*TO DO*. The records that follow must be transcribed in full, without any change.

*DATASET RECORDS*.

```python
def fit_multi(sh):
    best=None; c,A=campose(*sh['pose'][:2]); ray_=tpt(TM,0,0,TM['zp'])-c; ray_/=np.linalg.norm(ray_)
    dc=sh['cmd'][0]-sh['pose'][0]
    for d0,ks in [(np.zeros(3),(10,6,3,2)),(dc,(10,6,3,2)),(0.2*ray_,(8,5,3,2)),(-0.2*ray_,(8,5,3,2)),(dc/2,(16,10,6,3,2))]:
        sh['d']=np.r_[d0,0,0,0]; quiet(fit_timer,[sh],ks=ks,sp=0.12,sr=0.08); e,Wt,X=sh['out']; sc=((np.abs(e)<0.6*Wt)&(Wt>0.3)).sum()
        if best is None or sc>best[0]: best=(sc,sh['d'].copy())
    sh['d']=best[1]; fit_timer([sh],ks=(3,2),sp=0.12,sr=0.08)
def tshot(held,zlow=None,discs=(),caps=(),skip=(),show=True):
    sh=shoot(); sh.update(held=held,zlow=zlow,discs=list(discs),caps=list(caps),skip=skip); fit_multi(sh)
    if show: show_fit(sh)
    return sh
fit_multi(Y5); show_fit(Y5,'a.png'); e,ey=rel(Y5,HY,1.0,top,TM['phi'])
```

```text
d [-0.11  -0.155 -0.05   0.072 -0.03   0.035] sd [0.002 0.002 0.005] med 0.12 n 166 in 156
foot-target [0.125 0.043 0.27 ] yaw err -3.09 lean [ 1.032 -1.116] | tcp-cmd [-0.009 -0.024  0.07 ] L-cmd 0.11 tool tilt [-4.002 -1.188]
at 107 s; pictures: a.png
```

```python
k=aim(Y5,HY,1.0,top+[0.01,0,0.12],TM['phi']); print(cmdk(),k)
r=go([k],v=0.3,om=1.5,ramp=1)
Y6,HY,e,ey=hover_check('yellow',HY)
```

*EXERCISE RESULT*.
```python
def fit_multi(sh):
    best=None; c,A=campose(*sh['pose'][:2]); ray_=tpt(TM,0,0,TM['zp'])-c; ray_/=np.linalg.norm(ray_)
    dc=sh['cmd'][0]-sh['pose'][0]
    for d0,ks in [(np.zeros(3),(10,6,3,2)),(dc,(10,6,3,2)),(0.2*ray_,(8,5,3,2)),(-0.2*ray_,(8,5,3,2)),(dc/2,(16,10,6,3,2))]:
        sh['d']=np.r_[d0,0,0,0]; quiet(fit_timer,[sh],ks=ks,sp=0.12,sr=0.08); e,Wt,X=sh['out']; sc=((np.abs(e)<0.6*Wt)&(Wt>0.3)).sum()
        if best is None or sc>best[0]: best=(sc,sh['d'].copy())
    sh['d']=best[1]; fit_timer([sh],ks=(3,2),sp=0.12,sr=0.08)
def tshot(held,zlow=None,discs=(),caps=(),skip=(),show=True):
    sh=shoot(); sh.update(held=held,zlow=zlow,discs=list(discs),caps=list(caps),skip=skip); fit_multi(sh)
    if show: show_fit(sh)
    return sh
fit_multi(Y5); show_fit(Y5,'a.png'); e,ey=rel(Y5,HY,1.0,top,TM['phi'])
```

```text
d [-0.11  -0.155 -0.05   0.072 -0.03   0.035] sd [0.002 0.002 0.005] med 0.12 n 166 in 156
foot-target [0.125 0.043 0.27 ] yaw err -3.09 lean [ 1.032 -1.116] | tcp-cmd [-0.009 -0.024  0.07 ] L-cmd 0.11 tool tilt [-4.002 -1.188]
at 107 s; pictures: a.png
```

```python
k=aim(Y5,HY,1.0,top+[0.01,0,0.12],TM['phi']); print(cmdk(),k)
r=go([k],v=0.3,om=1.5,ramp=1)
Y6,HY,e,ey=hover_check('yellow',HY)
```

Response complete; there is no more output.